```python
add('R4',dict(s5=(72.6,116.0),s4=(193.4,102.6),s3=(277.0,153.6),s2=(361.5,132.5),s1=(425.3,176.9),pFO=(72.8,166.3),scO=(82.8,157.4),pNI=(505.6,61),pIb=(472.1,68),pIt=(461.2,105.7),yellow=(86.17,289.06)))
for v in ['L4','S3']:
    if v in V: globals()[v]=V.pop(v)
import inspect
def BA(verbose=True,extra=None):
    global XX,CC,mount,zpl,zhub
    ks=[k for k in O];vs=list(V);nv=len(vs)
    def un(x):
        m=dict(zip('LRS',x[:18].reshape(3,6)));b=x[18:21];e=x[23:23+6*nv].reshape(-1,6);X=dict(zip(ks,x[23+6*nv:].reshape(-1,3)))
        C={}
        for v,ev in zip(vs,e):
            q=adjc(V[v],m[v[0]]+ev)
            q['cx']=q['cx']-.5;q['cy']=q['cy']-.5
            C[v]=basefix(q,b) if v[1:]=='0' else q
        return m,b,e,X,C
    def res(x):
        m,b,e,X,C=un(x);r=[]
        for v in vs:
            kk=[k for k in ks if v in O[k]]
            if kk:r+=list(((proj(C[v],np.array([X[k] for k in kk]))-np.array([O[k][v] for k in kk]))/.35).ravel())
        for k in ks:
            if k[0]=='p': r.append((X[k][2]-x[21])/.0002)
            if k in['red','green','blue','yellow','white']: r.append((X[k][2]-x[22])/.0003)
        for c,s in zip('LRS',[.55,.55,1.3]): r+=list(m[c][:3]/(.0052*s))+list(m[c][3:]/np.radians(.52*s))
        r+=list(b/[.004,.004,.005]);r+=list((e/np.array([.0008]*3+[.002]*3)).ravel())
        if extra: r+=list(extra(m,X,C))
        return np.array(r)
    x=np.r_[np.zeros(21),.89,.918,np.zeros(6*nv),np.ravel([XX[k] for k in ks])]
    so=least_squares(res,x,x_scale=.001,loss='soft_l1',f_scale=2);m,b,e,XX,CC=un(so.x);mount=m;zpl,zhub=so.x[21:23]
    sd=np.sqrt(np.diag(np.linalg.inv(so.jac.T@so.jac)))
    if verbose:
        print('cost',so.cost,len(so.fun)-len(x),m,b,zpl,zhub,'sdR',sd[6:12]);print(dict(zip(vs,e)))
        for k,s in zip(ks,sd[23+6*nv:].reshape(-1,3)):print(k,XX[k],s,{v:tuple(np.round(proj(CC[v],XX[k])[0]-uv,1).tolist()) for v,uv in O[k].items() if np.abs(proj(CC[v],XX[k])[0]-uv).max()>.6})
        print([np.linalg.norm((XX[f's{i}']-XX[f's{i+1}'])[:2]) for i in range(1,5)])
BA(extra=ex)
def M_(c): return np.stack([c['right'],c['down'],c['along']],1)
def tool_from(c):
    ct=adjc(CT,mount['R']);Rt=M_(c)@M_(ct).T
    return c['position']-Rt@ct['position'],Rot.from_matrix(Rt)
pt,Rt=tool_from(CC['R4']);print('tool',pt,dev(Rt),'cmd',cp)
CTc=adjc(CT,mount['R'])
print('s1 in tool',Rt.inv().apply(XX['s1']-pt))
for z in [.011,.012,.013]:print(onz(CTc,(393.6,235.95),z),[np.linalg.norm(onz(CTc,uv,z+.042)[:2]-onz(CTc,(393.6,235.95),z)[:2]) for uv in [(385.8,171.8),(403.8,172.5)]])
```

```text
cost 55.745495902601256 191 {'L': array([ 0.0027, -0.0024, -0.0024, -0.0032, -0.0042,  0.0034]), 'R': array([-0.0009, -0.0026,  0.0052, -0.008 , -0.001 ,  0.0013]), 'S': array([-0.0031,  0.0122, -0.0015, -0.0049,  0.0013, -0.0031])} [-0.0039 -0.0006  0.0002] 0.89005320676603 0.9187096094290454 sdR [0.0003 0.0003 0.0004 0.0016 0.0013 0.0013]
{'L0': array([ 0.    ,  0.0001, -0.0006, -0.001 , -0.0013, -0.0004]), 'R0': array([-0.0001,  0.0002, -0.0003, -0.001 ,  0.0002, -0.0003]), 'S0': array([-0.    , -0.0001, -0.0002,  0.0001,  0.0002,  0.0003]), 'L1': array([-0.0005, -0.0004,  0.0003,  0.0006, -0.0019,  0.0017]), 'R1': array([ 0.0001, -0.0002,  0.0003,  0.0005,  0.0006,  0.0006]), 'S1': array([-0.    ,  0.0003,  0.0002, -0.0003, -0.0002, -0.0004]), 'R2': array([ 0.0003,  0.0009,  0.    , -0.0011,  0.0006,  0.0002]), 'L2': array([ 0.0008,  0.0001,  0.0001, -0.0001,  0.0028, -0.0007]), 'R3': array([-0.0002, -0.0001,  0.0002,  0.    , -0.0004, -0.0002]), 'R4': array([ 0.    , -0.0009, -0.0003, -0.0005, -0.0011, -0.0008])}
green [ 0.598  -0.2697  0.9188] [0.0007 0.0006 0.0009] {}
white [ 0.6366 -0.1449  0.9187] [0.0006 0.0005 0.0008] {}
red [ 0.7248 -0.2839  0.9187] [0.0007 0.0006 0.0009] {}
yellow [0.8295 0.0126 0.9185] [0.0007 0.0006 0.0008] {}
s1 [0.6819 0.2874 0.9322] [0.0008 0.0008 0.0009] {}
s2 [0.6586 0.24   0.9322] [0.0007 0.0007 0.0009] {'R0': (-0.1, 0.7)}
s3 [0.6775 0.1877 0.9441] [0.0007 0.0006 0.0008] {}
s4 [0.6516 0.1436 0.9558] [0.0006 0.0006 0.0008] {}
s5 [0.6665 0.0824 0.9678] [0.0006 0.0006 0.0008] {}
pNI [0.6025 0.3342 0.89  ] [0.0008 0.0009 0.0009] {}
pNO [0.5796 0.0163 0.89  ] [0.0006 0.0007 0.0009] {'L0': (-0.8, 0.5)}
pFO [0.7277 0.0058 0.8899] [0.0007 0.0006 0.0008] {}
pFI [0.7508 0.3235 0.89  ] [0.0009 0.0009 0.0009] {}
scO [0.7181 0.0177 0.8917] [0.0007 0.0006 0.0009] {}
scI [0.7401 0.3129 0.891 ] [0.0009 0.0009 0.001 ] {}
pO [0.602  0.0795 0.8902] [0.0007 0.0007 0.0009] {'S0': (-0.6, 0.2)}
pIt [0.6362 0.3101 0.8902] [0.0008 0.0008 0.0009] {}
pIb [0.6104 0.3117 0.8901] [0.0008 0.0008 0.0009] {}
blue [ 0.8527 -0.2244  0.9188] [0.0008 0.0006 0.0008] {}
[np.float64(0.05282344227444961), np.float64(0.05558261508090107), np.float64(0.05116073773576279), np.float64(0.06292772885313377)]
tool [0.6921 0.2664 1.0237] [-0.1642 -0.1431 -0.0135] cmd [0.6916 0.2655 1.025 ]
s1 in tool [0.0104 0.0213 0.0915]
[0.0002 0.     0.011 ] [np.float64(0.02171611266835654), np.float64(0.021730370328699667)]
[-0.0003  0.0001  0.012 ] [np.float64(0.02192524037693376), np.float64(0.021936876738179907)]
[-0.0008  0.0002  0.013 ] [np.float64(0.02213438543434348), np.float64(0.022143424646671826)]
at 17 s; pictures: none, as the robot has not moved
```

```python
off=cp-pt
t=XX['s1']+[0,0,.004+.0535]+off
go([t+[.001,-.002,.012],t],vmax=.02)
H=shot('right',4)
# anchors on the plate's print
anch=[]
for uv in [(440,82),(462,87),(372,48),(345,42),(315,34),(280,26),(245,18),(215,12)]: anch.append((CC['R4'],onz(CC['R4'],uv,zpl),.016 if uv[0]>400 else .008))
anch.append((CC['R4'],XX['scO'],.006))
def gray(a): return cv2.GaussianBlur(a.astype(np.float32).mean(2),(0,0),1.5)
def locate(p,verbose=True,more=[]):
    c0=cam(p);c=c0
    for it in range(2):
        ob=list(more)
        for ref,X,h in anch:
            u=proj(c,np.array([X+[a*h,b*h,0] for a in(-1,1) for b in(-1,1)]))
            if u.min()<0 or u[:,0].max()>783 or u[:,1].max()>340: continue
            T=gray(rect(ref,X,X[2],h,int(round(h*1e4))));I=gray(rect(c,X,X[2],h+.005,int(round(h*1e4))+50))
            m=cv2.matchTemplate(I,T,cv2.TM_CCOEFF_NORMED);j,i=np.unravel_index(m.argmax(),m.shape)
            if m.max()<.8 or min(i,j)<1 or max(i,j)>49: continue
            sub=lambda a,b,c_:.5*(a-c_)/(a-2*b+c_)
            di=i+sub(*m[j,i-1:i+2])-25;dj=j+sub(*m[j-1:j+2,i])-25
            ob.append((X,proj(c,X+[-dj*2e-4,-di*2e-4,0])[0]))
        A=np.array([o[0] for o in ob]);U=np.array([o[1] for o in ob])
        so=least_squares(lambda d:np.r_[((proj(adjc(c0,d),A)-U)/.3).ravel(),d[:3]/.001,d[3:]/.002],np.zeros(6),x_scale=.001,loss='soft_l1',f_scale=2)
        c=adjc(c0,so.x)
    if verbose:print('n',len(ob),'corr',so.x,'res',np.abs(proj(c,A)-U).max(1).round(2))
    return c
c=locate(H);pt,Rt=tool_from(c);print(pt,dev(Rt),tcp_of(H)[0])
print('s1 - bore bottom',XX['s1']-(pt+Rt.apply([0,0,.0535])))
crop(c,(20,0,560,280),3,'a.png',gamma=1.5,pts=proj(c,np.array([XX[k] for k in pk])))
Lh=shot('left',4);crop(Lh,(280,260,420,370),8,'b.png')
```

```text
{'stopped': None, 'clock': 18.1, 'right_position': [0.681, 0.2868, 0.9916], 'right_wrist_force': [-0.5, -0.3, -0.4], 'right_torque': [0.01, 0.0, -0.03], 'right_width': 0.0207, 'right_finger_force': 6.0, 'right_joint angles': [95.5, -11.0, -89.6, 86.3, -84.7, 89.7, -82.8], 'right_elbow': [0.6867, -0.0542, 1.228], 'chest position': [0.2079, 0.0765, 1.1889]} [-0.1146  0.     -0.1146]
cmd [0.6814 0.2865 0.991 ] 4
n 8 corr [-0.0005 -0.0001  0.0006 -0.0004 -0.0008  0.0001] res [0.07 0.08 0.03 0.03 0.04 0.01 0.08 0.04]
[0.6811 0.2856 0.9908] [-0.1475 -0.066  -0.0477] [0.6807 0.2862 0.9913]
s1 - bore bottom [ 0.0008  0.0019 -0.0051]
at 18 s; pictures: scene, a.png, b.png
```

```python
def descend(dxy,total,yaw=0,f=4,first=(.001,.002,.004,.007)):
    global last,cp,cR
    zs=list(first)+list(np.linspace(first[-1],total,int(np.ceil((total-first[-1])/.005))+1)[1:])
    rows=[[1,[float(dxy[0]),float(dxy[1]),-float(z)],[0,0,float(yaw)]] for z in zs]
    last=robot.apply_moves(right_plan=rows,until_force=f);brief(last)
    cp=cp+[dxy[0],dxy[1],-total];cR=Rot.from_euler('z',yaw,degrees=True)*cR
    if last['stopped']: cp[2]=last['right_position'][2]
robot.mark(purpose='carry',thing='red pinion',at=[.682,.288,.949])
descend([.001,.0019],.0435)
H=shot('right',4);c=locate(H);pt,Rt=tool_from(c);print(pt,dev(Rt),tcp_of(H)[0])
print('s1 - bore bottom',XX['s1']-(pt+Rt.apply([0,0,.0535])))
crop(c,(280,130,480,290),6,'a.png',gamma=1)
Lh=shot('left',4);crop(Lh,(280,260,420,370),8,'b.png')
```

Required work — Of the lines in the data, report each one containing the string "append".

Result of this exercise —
            if k[0]=='p': r.append((X[k][2]-x[21])/.0002)
            if k in['red','green','blue','yellow','white']: r.append((X[k][2]-x[22])/.0003)
for uv in [(440,82),(462,87),(372,48),(345,42),(315,34),(280,26),(245,18),(215,12)]: anch.append((CC['R4'],onz(CC['R4'],uv,zpl),.016 if uv[0]>400 else .008))
anch.append((CC['R4'],XX['scO'],.006))
            ob.append((X,proj(c,X+[-dj*2e-4,-di*2e-4,0])[0]))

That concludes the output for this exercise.